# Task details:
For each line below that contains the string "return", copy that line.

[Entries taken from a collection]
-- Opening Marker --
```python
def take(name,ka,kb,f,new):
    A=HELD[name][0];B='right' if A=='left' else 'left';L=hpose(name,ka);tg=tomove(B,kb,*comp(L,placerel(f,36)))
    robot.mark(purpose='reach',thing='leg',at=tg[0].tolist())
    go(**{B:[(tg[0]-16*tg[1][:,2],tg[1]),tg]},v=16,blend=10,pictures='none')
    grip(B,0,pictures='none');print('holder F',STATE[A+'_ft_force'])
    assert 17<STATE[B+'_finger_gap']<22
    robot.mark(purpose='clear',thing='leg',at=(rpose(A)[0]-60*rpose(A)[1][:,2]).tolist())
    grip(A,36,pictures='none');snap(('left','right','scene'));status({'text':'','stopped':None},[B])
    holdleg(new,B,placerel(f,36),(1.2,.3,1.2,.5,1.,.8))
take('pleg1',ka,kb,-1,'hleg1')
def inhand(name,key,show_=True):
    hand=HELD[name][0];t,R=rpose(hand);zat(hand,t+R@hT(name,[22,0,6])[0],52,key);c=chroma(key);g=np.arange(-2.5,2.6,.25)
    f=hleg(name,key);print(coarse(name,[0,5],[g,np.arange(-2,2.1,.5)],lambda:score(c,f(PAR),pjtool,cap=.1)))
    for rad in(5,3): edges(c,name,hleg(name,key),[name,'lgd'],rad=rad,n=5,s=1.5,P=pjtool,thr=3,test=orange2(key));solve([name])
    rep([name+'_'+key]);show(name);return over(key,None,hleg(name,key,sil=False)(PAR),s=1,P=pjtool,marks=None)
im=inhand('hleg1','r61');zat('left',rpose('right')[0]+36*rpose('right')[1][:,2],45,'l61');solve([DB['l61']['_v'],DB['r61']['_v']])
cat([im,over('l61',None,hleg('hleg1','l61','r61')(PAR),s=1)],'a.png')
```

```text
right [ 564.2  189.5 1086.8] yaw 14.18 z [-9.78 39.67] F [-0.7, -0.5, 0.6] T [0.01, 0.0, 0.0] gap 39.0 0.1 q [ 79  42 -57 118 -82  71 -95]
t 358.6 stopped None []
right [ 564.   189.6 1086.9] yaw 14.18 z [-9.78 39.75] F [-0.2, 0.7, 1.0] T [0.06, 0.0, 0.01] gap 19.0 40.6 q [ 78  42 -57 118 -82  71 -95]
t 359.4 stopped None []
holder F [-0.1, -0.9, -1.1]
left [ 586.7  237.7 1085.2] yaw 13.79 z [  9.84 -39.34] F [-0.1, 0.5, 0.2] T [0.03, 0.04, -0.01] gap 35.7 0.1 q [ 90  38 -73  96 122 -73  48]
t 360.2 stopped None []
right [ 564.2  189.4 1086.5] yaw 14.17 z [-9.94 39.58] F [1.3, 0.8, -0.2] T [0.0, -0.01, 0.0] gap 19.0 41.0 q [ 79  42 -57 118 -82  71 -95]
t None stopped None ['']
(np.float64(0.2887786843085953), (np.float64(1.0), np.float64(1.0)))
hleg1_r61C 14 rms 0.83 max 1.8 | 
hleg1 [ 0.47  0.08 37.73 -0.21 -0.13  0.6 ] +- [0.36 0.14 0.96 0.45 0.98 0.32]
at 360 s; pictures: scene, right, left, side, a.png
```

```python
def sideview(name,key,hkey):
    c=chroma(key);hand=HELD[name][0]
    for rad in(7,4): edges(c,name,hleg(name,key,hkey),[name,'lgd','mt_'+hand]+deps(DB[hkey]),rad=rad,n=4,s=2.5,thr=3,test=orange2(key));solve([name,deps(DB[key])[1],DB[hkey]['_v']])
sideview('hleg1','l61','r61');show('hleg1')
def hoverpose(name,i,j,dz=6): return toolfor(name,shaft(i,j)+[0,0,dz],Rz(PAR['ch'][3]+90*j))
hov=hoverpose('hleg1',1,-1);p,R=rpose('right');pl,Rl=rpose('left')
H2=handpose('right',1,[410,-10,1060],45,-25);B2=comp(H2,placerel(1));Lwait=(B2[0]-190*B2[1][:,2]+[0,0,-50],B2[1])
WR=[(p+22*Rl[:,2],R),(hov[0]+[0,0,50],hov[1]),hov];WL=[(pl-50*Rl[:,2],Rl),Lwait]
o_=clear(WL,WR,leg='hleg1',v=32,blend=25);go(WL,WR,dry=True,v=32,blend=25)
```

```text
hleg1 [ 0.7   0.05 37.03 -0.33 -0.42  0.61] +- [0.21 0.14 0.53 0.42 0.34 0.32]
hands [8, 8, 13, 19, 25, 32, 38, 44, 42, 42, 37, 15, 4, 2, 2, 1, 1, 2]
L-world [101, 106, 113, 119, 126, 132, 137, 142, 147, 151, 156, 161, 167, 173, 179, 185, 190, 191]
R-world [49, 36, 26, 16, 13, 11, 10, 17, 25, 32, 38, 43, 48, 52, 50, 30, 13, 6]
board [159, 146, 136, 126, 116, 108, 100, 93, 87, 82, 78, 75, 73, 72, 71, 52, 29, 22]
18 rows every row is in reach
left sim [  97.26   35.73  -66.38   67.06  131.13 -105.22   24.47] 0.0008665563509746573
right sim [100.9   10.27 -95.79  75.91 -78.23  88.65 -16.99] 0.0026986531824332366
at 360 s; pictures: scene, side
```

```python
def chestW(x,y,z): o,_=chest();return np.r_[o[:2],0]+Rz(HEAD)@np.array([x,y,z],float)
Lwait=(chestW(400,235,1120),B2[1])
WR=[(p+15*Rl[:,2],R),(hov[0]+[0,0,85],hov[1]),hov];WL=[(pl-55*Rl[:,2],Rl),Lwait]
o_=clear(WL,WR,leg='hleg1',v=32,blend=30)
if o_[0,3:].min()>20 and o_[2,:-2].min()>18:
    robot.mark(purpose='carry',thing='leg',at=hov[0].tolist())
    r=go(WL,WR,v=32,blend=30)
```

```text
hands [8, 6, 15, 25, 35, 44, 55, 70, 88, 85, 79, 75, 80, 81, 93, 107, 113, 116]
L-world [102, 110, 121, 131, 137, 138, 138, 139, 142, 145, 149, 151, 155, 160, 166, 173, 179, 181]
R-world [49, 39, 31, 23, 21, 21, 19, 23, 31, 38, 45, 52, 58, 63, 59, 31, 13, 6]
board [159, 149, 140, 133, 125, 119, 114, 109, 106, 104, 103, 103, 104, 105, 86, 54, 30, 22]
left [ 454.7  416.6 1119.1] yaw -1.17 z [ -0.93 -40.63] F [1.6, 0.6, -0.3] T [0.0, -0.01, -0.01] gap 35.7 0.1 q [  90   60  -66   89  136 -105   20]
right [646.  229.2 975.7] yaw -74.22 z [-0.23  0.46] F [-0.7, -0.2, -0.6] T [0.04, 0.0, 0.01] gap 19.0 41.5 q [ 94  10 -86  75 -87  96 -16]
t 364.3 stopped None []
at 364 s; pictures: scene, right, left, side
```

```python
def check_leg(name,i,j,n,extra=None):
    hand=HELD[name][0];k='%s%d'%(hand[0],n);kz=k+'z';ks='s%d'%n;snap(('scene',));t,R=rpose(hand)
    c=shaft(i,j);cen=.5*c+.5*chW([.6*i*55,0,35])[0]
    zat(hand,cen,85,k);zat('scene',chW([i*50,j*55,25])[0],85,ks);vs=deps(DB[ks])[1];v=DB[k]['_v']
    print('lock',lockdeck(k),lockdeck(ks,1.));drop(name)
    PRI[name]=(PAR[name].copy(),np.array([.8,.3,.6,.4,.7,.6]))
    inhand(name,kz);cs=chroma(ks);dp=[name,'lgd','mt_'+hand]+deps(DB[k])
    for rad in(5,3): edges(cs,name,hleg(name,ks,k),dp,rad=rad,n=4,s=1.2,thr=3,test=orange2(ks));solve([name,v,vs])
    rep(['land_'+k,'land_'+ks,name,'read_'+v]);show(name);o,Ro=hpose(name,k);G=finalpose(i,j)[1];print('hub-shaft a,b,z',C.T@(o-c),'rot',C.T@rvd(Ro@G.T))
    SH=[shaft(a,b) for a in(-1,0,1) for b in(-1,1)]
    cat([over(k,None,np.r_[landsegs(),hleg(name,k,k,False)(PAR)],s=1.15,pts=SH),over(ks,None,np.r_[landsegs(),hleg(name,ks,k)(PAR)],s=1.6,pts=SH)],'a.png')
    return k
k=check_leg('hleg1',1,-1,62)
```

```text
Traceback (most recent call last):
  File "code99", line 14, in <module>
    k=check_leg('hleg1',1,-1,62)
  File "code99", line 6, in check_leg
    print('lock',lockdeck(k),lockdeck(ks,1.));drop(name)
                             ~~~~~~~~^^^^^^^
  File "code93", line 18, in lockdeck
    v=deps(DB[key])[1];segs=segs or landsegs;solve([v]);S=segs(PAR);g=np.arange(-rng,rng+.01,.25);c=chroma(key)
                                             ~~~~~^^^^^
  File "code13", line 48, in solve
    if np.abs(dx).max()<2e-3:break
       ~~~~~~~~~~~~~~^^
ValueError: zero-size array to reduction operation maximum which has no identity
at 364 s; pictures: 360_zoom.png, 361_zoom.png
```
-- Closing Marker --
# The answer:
    rep([name+'_'+key]);show(name);return over(key,None,hleg(name,key,sil=False)(PAR),s=1,P=pjtool,marks=None)
def hoverpose(name,i,j,dz=6): return toolfor(name,shaft(i,j)+[0,0,dz],Rz(PAR['ch'][3]+90*j))
def chestW(x,y,z): o,_=chest();return np.r_[o[:2],0]+Rz(HEAD)@np.array([x,y,z],float)
    return k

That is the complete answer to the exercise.